No meu trabalho diário, seja no marketing político, seja na clínica, observo algo que se repete com muita frequência.

Muitas pessoas dizem que desejam uma coisa, mas fazem escolhas que as levam exatamente para o lado contrário.

Dizem que querem paz, mas vivem em guerra. Dizem que querem liberdade, mas se prendem a relações, hábitos e medos. Dizem que querem crescer, mas continuam repetindo atitudes que as mantêm no mesmo lugar.

À primeira vista, parece contradição. Mas talvez seja algo mais profundo.

É como se o ser humano, muitas vezes, sabotasse a própria vida sem perceber. E essa é a parte mais delicada: ele não faz isso de forma consciente.

Ele acredita que está escolhendo.

Acredita que está no controle.

Acredita que está caminhando em direção ao que deseja.

Mas, quando olha para trás, percebe que suas escolhas não construíram o sonho que dizia ter.

Pergunte a qualquer pessoa:

Qual é o seu sonho de vida?

Muitos responderão algo parecido:

“Quero viajar.”

“Quero morar na praia.”

“Quero ter paz.”

“Quero encontrar alguém que me ame.”

“Quero ser feliz.”

São sonhos legítimos. Humanos. Simples. Mas o problema é que, muitas vezes, a vida prática dessa pessoa não aponta para esse destino.

Ela quer paz, mas alimenta conflitos.

Quer amor, mas se envolve em relações que machucam.

Quer liberdade, mas vive presa à opinião dos outros.
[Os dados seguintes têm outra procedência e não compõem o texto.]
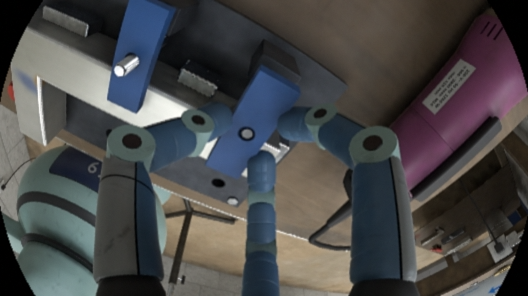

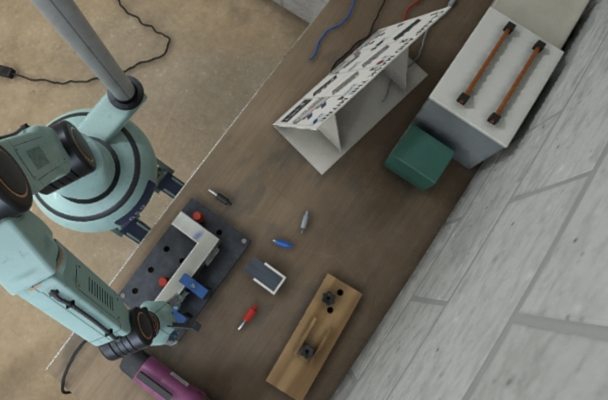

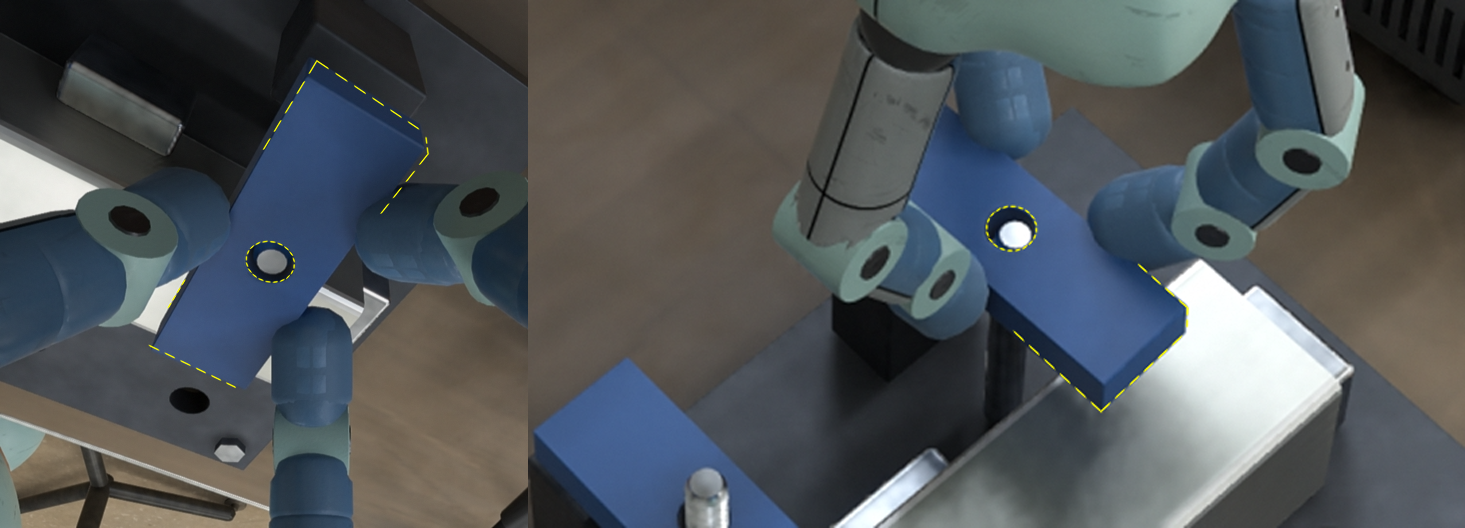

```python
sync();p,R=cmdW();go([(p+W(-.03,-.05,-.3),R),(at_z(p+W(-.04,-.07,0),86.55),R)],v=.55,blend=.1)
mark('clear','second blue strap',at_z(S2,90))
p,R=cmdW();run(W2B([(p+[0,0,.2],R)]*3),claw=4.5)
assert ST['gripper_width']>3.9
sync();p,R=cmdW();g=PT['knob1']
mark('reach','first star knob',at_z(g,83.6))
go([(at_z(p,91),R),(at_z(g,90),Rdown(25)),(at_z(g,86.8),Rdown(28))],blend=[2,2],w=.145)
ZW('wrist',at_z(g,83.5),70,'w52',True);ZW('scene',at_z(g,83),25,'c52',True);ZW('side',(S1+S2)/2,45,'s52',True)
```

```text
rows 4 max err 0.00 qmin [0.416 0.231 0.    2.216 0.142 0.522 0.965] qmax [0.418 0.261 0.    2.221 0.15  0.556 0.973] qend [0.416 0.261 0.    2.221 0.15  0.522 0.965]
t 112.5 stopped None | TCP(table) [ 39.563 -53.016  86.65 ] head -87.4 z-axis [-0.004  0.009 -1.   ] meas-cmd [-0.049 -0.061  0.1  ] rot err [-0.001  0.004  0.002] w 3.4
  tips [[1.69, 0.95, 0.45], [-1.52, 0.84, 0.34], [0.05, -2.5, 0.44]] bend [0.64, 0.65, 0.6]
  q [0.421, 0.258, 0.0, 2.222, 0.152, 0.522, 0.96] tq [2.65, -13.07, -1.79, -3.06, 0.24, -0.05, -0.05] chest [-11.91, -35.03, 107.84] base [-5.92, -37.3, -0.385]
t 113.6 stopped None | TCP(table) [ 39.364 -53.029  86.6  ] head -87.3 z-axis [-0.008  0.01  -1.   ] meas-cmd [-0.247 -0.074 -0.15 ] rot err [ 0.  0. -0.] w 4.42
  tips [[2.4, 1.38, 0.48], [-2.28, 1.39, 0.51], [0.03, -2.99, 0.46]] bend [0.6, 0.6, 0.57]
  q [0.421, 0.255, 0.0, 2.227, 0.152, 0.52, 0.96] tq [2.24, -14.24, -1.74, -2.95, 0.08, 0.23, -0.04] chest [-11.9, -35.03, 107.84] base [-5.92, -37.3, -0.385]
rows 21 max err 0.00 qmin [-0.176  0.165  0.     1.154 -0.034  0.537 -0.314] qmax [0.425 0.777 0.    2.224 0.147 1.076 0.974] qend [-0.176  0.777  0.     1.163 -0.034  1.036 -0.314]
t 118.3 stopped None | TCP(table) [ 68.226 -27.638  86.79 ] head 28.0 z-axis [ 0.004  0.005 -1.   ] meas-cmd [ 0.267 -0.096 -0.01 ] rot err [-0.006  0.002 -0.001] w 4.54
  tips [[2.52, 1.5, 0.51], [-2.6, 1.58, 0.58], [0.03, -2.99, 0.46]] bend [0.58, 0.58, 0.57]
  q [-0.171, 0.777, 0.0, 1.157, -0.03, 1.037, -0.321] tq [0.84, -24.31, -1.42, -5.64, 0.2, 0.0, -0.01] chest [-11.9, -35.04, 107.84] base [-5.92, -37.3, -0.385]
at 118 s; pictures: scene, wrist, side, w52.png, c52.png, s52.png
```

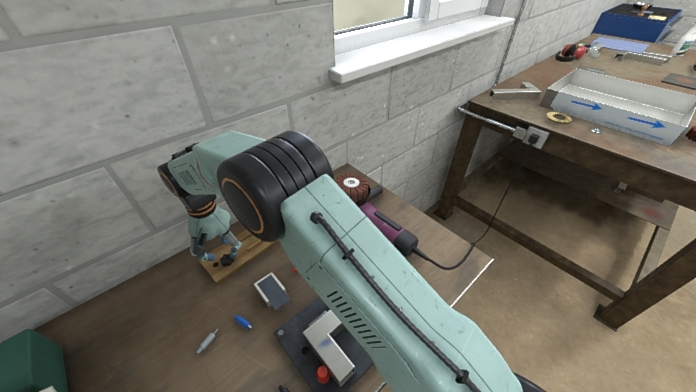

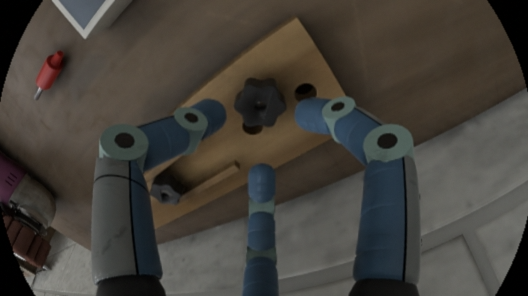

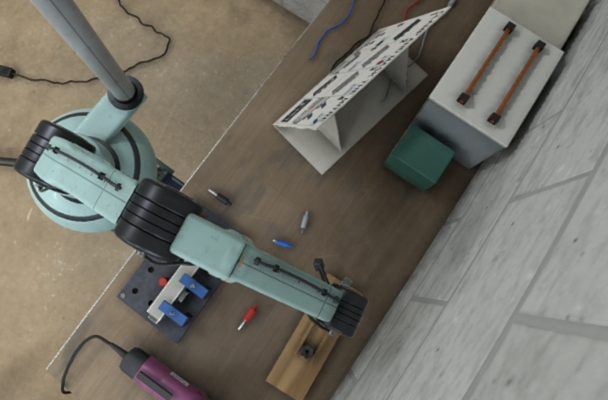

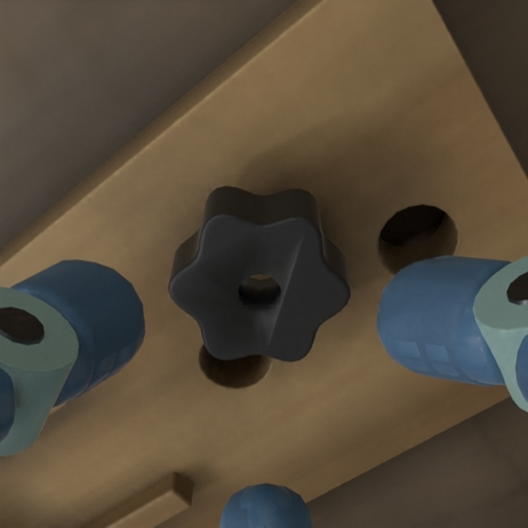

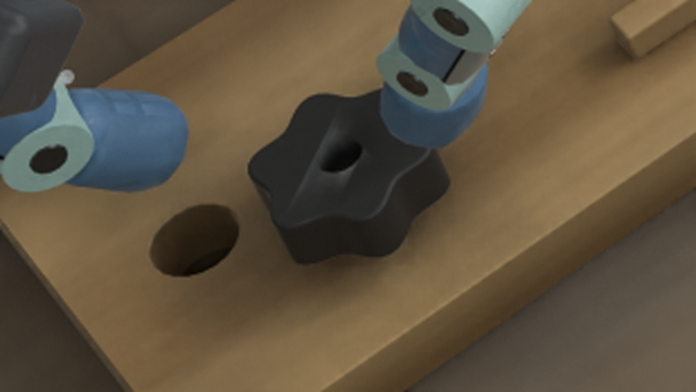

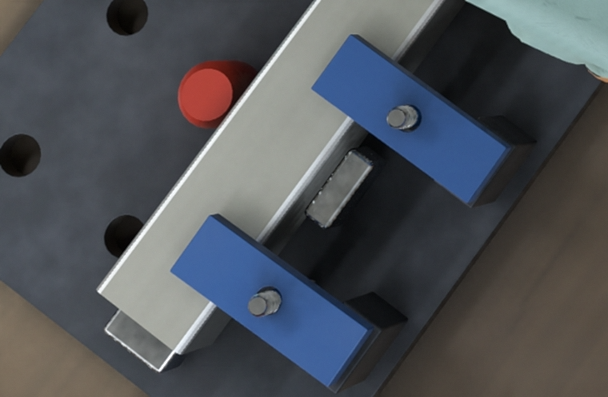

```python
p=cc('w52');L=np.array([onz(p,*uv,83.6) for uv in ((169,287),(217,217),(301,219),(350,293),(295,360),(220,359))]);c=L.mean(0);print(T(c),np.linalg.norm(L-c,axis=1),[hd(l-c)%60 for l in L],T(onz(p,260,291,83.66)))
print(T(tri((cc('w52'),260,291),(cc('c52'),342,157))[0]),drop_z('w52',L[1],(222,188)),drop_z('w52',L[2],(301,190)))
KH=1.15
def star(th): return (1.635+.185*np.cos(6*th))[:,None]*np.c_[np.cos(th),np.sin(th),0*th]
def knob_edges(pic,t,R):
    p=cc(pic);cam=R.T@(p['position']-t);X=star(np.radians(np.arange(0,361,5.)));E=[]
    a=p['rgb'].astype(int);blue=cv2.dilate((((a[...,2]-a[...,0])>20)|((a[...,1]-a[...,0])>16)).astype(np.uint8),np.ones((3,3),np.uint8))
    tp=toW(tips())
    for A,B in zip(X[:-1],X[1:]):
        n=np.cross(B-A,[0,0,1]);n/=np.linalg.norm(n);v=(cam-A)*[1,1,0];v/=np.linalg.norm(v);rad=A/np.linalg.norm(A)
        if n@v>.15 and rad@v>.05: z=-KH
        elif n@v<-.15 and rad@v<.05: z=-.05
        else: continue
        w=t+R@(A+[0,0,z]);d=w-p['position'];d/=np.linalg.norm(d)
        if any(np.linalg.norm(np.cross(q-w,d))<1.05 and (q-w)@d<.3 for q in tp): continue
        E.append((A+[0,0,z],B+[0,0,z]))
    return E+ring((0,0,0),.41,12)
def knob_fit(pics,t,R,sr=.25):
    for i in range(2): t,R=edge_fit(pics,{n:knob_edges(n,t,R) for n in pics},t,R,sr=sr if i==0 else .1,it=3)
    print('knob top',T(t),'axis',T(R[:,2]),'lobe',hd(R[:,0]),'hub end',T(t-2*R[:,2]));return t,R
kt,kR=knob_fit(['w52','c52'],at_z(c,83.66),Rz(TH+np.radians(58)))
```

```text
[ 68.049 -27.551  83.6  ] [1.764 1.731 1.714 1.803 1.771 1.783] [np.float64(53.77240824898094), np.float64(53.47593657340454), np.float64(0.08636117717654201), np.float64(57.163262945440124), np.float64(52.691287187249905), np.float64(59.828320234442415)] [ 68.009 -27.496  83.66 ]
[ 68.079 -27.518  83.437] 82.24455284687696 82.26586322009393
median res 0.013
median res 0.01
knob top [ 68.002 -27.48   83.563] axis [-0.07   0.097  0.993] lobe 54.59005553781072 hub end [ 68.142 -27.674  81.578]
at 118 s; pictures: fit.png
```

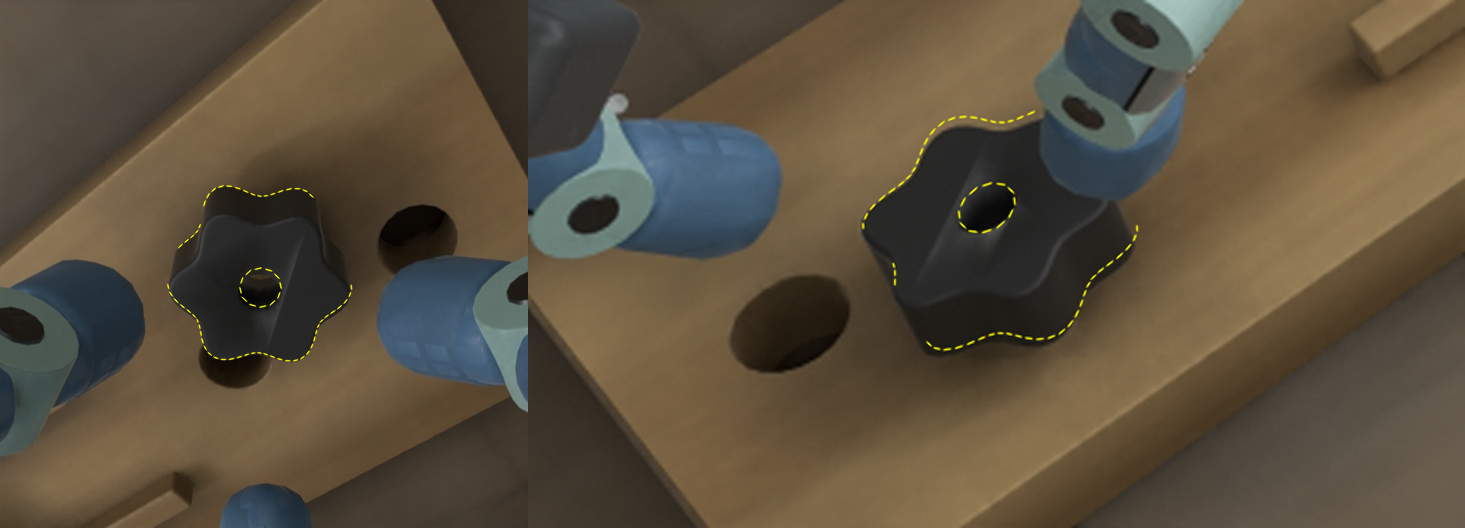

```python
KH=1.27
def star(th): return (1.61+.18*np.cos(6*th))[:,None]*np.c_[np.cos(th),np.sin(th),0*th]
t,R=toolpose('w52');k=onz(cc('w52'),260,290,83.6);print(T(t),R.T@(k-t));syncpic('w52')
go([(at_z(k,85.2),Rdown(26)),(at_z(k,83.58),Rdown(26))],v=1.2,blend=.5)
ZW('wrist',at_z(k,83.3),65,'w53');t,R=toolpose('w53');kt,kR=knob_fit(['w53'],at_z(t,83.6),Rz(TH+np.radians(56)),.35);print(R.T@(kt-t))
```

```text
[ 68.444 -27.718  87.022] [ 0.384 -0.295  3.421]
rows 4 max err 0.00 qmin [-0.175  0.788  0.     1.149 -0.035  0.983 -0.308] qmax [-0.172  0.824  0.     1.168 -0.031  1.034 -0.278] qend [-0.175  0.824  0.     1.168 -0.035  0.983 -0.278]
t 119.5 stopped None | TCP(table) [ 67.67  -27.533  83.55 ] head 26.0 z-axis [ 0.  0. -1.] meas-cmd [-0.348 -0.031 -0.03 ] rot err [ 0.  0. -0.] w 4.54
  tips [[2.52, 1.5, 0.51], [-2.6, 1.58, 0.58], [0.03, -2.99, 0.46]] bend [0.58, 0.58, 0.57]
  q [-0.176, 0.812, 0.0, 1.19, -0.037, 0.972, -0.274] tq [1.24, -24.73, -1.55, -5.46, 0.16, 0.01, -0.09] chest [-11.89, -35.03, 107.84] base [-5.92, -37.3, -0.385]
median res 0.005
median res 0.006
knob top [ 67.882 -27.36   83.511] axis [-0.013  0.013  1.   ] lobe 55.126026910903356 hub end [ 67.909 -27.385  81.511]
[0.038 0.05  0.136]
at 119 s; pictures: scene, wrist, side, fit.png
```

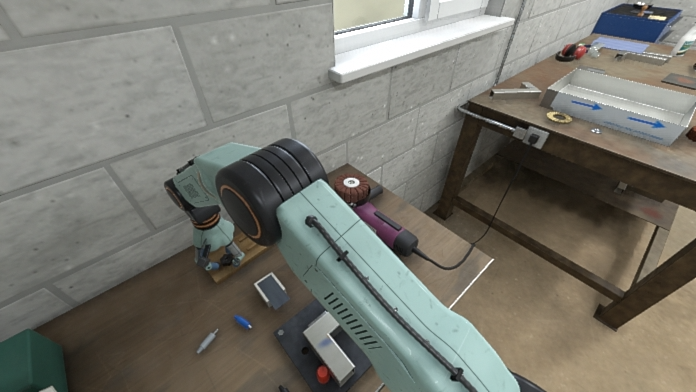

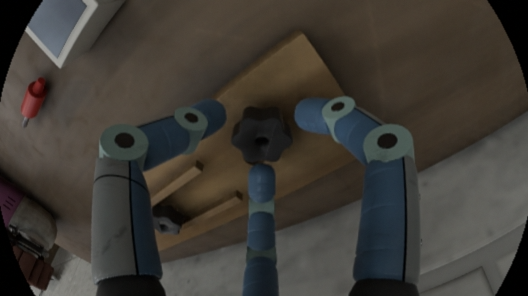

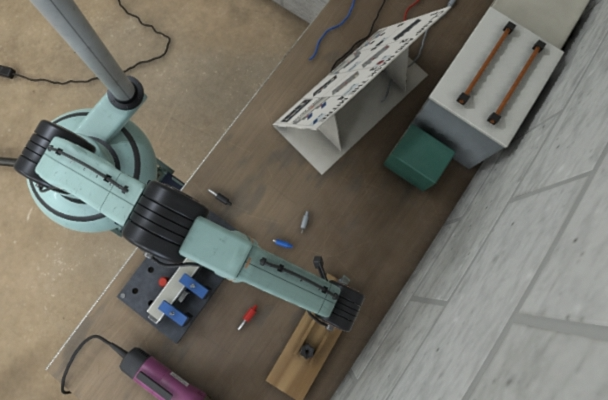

Quer felicidade, mas repete escolhas que produzem sofrimento.

Então surge uma pergunta importante:

Será que desejamos aquilo que dizemos desejar?

Ou será que, em algum lugar mais profundo de nós, existem medos, culpas, feridas e padrões antigos conduzindo nossas decisões?

Talvez o maior desafio da vida não seja descobrir o que queremos.

Talvez seja perceber por que, tantas vezes, caminhamos contra aquilo que dizemos querer.

Porque o sonho declarado nem sempre é o desejo verdadeiro.

Às vezes, o sonho é apenas uma frase bonita que aprendemos a repetir. Mas a vida real revela outra coisa.

Revela nossos medos. Nossas carências. Nossas repetições. Nossas sombras.

Por isso, antes de perguntar “qual é o meu sonho?”, talvez seja preciso perguntar:

Minhas escolhas estão me levando para perto ou para longe da vida que digo desejar?

Essa pergunta pode doer. Mas também pode libertar.

Porque uma vida só começa a mudar de verdade quando paramos de mentir para nós mesmos.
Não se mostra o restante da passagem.